How do you back that lot up or are some backups of the others?


Some back up others (on different floors of the house). Some to DVD
(using heavy ECC, see below). Important stuff goes offsite in storage (10
miles away) and also on http://tarsnap.com


Sounds like you have most eventualities covered Bob (depending the
height above sea level of all locations and their hardness against an
EMP). ;-)

DVD ECC is via dvdisaster. I did a test; wrote a DVD with ECC then used a
Swiss Army knife to make random cuts and scrapes (took enough away that
you could see through it). It was recovered perfectly.


Wow, that sounds like the old 'Tomorrows World' demo of optical media
with jam or something. ;-)

I have a BDRW in a couple of machines and I wondered if the media was
any less reliable long term than say DVDR's? 50GB is quite a bit more
than even 9GB.

If money was no object, I would love to fill the TeraStation I was
given with (4x) WD RED 2TB (maximum size allowed) drives and have 6TB
available with a single drive fault tolerance.[1]

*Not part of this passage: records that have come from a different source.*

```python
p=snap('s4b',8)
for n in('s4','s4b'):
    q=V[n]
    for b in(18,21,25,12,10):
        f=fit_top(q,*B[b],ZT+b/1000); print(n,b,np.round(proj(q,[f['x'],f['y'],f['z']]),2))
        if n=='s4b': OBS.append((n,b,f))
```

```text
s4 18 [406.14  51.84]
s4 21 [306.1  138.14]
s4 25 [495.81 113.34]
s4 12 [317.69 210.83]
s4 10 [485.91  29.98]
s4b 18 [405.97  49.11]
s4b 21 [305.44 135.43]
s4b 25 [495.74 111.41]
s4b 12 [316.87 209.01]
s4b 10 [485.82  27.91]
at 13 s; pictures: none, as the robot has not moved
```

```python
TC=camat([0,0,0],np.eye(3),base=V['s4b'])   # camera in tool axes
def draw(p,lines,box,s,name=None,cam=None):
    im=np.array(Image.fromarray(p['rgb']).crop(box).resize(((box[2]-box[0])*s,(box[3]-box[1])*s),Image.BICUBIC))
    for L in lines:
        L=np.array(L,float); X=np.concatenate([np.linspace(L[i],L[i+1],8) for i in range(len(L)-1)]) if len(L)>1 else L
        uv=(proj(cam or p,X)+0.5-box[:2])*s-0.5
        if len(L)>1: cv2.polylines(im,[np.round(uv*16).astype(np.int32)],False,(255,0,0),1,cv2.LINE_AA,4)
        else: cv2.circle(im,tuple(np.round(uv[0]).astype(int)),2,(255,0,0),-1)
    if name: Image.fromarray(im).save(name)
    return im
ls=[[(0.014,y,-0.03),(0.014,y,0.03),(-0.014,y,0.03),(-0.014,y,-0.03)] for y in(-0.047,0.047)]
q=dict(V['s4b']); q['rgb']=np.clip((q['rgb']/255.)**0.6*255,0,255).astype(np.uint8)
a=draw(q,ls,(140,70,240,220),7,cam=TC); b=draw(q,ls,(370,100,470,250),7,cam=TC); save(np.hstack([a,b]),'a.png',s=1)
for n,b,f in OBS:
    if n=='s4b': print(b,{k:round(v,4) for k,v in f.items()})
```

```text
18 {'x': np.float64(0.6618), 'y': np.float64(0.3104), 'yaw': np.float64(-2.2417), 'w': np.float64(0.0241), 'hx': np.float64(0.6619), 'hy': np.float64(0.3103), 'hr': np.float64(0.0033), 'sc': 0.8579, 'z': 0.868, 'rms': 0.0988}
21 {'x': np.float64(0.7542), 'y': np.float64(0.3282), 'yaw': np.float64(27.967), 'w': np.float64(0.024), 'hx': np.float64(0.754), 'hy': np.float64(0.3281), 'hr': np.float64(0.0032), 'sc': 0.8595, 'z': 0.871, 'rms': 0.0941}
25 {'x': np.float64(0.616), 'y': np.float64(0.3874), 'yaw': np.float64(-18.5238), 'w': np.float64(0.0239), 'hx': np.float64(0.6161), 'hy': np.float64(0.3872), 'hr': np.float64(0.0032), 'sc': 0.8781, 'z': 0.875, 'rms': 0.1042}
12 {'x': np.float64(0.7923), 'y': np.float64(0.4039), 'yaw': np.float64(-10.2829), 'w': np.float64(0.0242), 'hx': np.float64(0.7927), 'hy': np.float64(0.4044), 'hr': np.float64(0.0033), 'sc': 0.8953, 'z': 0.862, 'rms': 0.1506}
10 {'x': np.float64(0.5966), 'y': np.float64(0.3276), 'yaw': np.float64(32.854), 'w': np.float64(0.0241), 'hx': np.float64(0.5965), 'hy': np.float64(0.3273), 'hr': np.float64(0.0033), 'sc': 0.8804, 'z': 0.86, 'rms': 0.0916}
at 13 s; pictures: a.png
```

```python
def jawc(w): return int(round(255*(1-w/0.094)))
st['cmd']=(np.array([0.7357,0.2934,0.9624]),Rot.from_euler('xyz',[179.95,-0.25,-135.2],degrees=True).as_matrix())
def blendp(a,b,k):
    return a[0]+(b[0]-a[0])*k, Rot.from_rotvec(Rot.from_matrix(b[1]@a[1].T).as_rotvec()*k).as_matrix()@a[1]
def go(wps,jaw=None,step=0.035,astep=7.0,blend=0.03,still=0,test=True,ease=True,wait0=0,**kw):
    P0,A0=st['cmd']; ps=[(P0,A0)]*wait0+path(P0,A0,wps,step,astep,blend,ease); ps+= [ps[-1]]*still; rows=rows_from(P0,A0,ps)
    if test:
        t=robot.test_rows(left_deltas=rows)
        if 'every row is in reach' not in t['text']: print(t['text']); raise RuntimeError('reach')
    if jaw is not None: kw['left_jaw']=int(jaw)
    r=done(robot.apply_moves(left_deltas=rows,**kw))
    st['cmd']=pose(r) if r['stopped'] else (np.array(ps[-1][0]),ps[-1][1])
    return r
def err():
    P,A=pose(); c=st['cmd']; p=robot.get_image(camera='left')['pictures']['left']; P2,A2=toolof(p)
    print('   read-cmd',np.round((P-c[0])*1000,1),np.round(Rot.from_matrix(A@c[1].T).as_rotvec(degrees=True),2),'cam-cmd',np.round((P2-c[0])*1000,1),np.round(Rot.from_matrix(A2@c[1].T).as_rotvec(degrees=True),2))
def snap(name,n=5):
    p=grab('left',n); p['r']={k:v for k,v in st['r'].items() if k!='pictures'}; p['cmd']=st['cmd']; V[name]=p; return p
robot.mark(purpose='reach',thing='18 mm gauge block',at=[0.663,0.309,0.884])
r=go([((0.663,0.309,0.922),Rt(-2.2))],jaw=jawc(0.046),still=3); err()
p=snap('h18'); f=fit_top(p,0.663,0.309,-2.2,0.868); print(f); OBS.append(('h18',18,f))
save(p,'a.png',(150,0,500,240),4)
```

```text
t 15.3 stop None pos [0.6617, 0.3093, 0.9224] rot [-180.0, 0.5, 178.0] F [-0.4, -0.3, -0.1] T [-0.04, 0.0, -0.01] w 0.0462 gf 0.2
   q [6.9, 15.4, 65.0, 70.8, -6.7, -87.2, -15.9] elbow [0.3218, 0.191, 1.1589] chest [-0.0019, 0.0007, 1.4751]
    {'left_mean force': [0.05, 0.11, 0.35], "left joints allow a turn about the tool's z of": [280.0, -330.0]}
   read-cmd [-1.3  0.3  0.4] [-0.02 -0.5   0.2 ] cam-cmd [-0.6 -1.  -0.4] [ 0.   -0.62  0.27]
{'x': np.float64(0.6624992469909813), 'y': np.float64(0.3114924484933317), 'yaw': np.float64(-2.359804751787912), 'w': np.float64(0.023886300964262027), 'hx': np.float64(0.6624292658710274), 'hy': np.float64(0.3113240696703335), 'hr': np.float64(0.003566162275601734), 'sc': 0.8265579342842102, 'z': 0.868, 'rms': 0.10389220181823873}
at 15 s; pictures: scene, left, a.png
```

The only other thing is I would then need to back up 6TB ... (easy if
money was no object of course). ;-)

The 'problem' with that particular solution is that it was pulling
over 40W when running (with 4 x Seagate's, Red's might have been lower
power) and 17W when idle (and was still quite warm when sleeping).

Cheers, T i m

[1] Mate says he has another (empty) TeraStation somewhere that I
could have and I might feel happier actually using such ITRW, knowing
I had some spare hardware to fall back on once I had committed to the
drives.




I don't run NAS drives in my synology boxes.
They don't spin continuously so I use desktop drives and they are fine.
WD green in the one.
I forget what's in the other.

I did have an early fail on one drive but they replaced it with a bigger
one under warranty without any hassle.